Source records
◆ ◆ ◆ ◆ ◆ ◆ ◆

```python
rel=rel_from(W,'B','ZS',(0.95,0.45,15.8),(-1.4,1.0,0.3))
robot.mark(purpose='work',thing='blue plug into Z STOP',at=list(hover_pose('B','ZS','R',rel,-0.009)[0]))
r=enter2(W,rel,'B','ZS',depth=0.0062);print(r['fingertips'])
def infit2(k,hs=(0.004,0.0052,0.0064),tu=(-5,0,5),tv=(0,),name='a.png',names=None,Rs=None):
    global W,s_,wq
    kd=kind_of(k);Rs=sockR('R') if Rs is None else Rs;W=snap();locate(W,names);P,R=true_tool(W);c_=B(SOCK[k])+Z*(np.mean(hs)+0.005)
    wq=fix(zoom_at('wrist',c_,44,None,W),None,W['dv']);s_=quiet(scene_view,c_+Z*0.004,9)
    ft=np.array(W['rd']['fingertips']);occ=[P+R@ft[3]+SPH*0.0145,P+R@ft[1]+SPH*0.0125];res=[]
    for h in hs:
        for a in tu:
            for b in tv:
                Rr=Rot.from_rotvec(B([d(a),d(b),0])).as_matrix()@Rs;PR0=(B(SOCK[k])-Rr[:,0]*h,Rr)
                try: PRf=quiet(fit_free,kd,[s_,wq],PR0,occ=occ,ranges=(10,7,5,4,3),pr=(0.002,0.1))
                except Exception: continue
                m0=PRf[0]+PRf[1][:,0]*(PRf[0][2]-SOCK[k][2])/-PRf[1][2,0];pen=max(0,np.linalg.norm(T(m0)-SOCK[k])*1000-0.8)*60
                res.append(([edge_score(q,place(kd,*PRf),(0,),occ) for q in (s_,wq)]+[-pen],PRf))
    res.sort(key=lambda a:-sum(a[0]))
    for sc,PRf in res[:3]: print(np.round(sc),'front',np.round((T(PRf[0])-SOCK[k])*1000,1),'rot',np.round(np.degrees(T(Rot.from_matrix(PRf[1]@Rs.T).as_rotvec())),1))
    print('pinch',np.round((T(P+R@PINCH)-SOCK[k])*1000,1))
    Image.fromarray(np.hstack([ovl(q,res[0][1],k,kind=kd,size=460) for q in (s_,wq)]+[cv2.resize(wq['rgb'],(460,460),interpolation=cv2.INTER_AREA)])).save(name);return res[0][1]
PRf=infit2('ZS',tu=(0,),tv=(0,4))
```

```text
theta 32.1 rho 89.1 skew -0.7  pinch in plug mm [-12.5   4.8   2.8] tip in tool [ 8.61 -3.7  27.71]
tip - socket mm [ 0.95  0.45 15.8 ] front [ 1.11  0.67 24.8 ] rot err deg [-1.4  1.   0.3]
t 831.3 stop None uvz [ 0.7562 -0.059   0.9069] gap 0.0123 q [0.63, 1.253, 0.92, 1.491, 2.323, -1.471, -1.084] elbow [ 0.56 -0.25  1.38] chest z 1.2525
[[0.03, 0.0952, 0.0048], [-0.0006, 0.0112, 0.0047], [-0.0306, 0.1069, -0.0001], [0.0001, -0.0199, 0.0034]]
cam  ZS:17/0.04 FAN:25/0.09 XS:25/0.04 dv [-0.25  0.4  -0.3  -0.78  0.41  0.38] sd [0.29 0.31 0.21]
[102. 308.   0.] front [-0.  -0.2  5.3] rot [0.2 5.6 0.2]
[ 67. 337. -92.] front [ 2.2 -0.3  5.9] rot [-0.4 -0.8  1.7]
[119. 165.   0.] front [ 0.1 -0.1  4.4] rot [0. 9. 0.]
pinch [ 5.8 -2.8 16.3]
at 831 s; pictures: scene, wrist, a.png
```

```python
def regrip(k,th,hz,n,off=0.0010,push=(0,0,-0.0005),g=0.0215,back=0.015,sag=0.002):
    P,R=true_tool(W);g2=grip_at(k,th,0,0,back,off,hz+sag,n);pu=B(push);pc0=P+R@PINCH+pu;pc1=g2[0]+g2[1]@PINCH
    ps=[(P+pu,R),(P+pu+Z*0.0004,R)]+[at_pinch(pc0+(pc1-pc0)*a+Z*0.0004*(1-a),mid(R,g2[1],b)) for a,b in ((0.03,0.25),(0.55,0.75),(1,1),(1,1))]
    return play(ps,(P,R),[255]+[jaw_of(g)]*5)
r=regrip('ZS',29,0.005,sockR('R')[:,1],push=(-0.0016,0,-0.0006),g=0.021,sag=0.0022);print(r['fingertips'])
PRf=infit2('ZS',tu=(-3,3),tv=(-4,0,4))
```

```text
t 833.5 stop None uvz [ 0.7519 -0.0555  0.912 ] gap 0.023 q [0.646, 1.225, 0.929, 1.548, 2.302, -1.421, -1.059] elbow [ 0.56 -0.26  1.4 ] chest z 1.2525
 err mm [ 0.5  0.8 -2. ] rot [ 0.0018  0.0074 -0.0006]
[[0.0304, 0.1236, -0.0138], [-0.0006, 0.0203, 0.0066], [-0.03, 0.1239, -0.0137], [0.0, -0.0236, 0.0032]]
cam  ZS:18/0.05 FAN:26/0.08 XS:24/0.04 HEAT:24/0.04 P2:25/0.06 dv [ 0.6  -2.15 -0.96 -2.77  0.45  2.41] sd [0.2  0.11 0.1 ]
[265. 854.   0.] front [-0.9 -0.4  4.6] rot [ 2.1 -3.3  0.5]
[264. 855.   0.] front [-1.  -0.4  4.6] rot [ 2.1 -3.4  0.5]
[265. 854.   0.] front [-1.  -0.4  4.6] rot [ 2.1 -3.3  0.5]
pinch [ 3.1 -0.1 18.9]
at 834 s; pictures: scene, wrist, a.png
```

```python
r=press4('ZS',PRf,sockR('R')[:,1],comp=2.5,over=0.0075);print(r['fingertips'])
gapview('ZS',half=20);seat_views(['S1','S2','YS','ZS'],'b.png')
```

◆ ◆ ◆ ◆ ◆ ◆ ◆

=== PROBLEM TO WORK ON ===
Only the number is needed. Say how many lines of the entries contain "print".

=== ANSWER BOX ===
5